Conforme dados do Tribunal Superior Eleitoral (TSE), a Baixada Santista tem 332.078 cidadãos registrados com 60 anos ou mais. Pelas regras eleitorais, aqueles com mais de 70 anos não são obrigados a comparecer nas urnas. Esse recorte representa 46,2% do eleitorado regional alocado na terceira idade (ou 153.754 pessoas).

Maior colégio eleitoral da região, Santos concentra a fatia mais robusta desse público: são 101.122 santistas na faixa etária de maior risco à Covid-19 – o que representa 29,58% dos 341.867 eleitores. Caçula entre as cidades locais, Bertioga tem o menor índice de eleitores na terceira idade: são 8.088 pessoas, que representa 18,05% dos 44.814 aptos a comparecerem às urnas. (Veja relação completa abaixo).

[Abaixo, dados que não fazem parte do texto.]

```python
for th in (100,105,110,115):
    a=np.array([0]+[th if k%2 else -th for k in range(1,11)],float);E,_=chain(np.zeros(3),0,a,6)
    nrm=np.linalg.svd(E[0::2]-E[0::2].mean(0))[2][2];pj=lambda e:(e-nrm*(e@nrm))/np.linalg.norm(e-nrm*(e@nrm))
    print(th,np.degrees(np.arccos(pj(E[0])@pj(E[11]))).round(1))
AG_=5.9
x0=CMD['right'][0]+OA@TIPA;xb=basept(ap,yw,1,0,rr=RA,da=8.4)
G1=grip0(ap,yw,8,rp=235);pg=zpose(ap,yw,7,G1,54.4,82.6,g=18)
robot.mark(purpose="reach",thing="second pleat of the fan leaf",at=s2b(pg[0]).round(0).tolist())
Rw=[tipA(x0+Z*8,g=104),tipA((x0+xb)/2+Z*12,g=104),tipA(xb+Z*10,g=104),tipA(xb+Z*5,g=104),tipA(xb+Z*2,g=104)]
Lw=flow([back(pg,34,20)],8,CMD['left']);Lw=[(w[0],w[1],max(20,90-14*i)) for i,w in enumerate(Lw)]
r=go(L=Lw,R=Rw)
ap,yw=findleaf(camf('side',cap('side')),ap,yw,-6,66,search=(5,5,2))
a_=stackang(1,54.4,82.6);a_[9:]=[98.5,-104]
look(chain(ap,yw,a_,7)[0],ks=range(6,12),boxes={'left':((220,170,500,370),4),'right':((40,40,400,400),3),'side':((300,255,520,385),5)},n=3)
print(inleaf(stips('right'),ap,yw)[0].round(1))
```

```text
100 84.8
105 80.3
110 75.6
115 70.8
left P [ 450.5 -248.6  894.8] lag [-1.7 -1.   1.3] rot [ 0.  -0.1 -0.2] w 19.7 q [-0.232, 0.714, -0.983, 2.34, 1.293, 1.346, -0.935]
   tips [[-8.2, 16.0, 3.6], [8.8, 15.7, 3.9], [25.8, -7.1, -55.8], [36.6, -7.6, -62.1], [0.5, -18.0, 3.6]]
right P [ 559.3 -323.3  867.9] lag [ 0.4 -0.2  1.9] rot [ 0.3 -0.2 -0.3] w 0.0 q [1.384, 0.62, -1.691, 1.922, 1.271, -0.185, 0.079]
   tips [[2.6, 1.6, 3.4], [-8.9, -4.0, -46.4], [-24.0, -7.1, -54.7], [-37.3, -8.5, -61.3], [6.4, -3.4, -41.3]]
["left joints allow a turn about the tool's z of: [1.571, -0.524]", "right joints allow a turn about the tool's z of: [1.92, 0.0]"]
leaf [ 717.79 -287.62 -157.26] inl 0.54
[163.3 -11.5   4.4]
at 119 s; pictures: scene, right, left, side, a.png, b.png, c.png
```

O comportamento do vírus ainda assusta os mais velhos. “Estou em dúvida se exerço meu direito de votar ou se não vou no dia (da eleição). É a primeira vez que penso duas vezes em desistir de votar. Vamos acompanhar como fica essa pandemia”, diz a costureira aposentada Maria Conceição de Abreu, 87 anos. 

Mesmo dispensada de comparecer às urnas, a vicentina octogenária afirma não perder uma eleição desde a redemocraticação, no final da década de 1980. “É nossa obrigação. Ficamos muito tempo sem votar. Pena que depois do voto, são poucos aqueles que exercem a cidadania de cobrar dos políticos as promessas feitas”, diz. 

O cientista político e economista Fernando Chagas destaca que a corrida eleitoral de novembro pode ser marcada com novo recorde de abstenção. Além da pandemia, ele destaca o desencanto do eleitorado com os desdobramentos no cenário político.  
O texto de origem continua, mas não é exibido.